Four more APL operators are illustrated here:
Here, we meet compress, expand, take, and drop.
Compress lets us form a shorter vector from selected elements of an input vector. Expand lets us fill a longer vector with the elements of an input vector.
Take selects the first few elements of a vector, or the last few with a negative first argument. Drop instead omits the first few, or the last few, elements of a vector.
Compress and expand can also act on a selected dimension of a matrix.
This will be illustrated below for the compress operator.
A three-dimensional array with 24 elements is created by the first statement shown, and placed in W. Then, we print W, so that it is possible to clearly see what is happening here.

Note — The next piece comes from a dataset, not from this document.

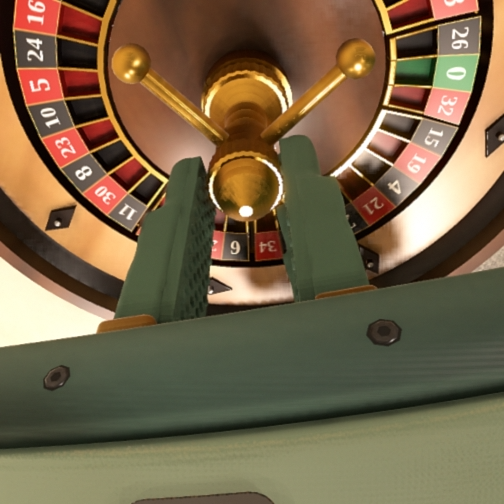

Using the compress operator in its normal form, compression takes place along the last dimension of the array. Therefore, the compression vector has to have four elements.
If it is desired to perform compression along the second dimension, this is specified explicitly by using 2 as a subscript to the operator. In that case, the compression vector has three elements.

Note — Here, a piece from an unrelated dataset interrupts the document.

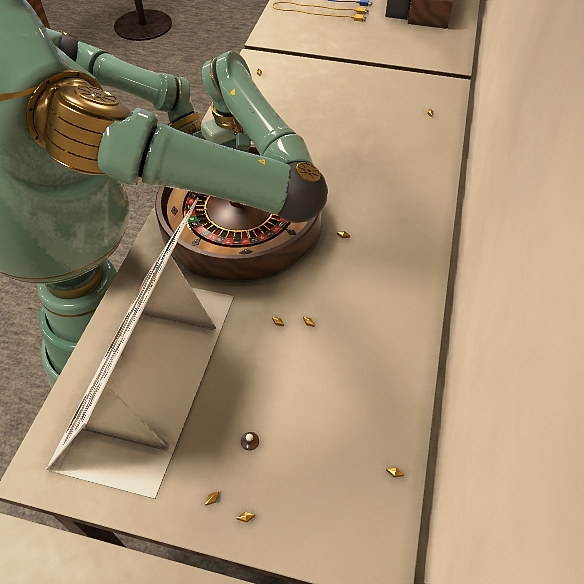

Finally, a special form of the operator, with the minus sign as an overstrike, indicates compression takes place along the first dimension of the array. For the array W, the compression vector then has two elements.
The unary reverse operator, and the dyadic rotate operator, which we have not yet met, also have the ability to apply along a selected dimension.
Here, we see outer product.
This allows an operator to be modified so that it can act on a pair of vectors and form a table, as illustrated at the left. It can also act on arguments other than vectors, producing multi-dimensional results.